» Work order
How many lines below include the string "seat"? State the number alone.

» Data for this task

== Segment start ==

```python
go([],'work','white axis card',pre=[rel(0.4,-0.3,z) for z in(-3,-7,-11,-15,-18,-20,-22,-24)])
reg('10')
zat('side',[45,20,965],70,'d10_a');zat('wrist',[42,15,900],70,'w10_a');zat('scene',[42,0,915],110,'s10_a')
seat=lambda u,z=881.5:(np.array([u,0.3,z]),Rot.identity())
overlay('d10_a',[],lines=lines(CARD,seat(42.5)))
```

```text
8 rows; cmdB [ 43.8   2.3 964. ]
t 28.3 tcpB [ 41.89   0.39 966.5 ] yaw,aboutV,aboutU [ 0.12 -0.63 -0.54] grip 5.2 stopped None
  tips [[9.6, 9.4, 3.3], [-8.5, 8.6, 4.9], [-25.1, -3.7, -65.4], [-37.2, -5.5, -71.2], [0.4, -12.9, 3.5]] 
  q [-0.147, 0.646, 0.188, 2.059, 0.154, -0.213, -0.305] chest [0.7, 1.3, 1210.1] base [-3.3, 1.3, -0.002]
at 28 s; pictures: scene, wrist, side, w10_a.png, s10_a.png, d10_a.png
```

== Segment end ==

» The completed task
2